The closer, familiar from earlier recitals by this pianist, was L’Isle joyeuse (1904; Quasi una cadenza), five-and-three-quarters minutes of summoning, swirling timbre, densely embedded short motifs, rhythmic propulsion, and ice-clear, very quick sweeps through the top three octaves. With the Blüthner, whose top two and some octaves sustain forever (the whole instrument does, to be be true, even without the patented Aliquot) and which broadcast brilliant clarity and strikingly coherent harmonic content, the overtly orchestral nature of this alternative direction in piano design come across well. I must say that the homogenized roar and annoyingly same-colored sound of the piano soundscape of choice today simply don’t communicate this much emotion, nor does it permit even fine players to elicit the radiant, or evanescent, or vanishing ppp of the profoundly expressive instruments—whether German, French, or American of Debussy’s era.

Ending his afternoon in simplicity, Porter gave us an unaffected Grieg gem, the familiar Op. 68, No. 5 Bådnlåt (At cradleside; Allegretto tranquillamente).

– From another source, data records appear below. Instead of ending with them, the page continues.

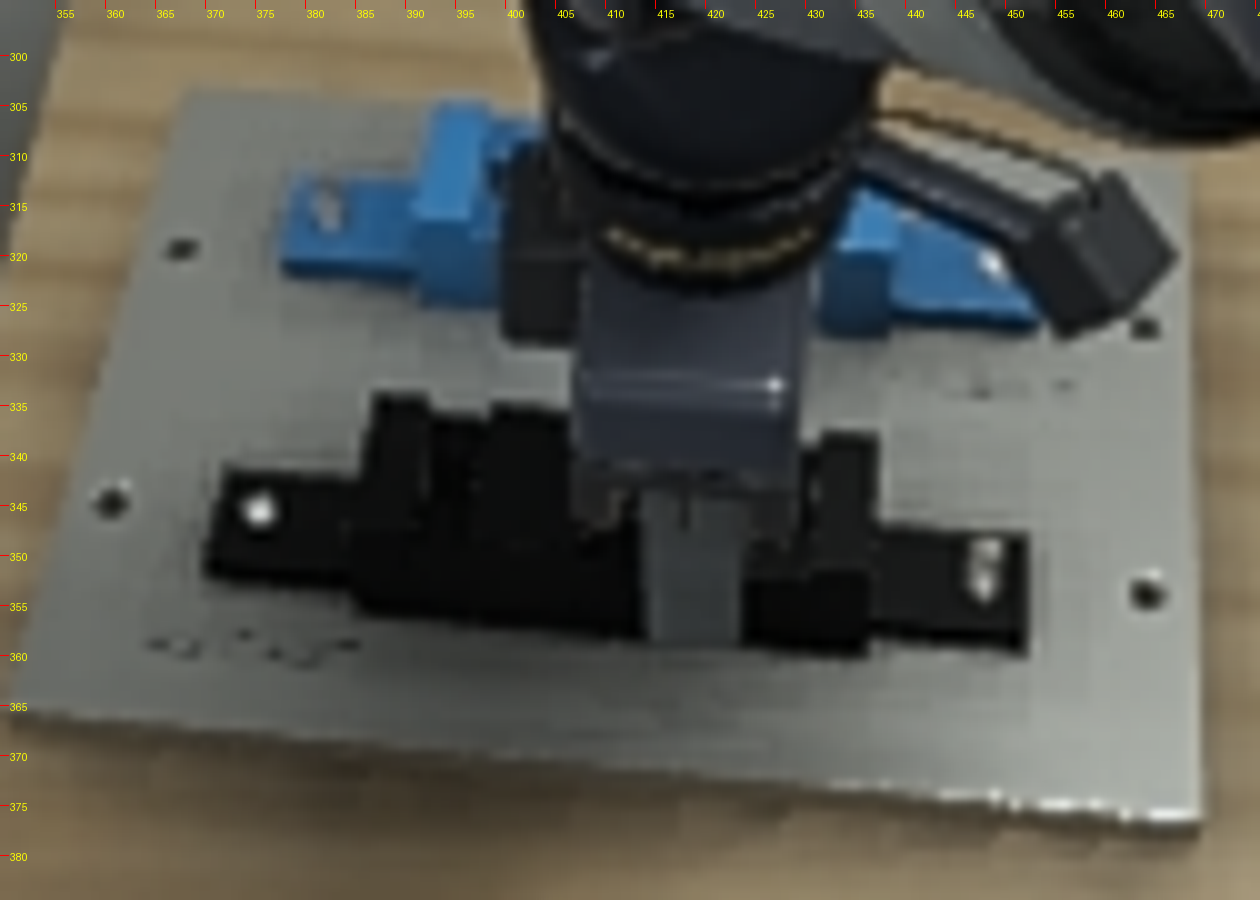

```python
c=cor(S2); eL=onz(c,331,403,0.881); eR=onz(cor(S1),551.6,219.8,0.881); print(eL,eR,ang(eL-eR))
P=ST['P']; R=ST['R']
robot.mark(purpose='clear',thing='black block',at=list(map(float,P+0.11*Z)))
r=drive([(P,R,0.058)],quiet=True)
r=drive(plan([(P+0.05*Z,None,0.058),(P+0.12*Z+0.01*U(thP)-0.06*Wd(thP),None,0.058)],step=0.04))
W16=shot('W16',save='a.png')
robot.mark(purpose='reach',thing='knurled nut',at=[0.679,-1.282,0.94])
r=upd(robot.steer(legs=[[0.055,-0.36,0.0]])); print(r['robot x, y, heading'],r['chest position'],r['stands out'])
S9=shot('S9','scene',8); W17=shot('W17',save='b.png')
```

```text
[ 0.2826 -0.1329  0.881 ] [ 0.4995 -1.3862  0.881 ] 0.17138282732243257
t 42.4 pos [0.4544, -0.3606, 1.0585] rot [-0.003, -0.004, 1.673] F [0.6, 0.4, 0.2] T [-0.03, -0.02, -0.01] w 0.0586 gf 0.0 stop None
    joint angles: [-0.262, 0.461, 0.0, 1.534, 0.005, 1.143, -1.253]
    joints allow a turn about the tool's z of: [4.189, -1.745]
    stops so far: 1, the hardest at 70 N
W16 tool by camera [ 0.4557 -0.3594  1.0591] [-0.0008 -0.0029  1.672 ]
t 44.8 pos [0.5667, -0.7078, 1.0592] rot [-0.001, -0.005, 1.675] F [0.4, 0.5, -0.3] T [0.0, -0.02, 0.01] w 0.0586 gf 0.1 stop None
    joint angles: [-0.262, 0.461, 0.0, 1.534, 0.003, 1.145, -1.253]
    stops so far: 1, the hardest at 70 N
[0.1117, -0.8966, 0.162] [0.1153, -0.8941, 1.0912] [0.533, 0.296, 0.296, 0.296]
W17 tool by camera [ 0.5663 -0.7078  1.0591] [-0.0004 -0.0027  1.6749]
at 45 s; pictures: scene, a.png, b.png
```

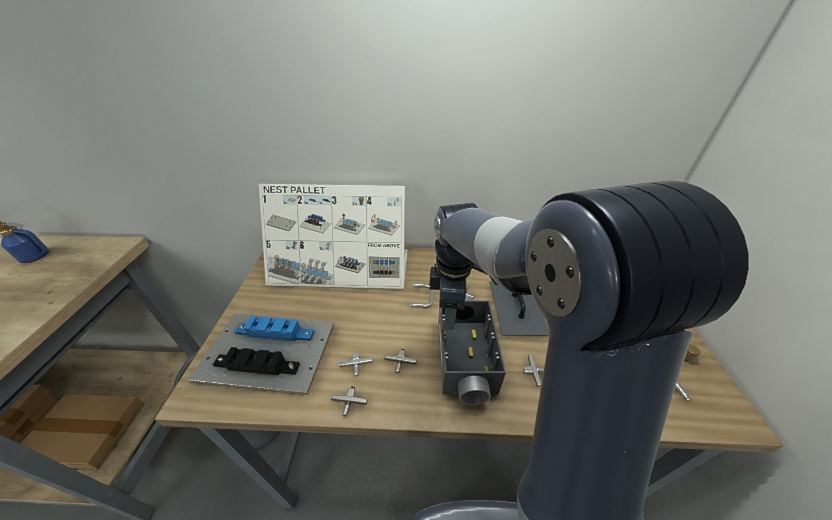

How touching to return to the fine shade of the late Joseph Smith with resonant, liquid chords and the forever sustain of a memorable concert grand.

Veteran recording engineer Christopher Greenleaf collaborates with chamber, early, and keyboard musicians in natural acoustic venues on both sides of the Atlantic. He is active as a writer, translator, photographer, and acoustic consultant.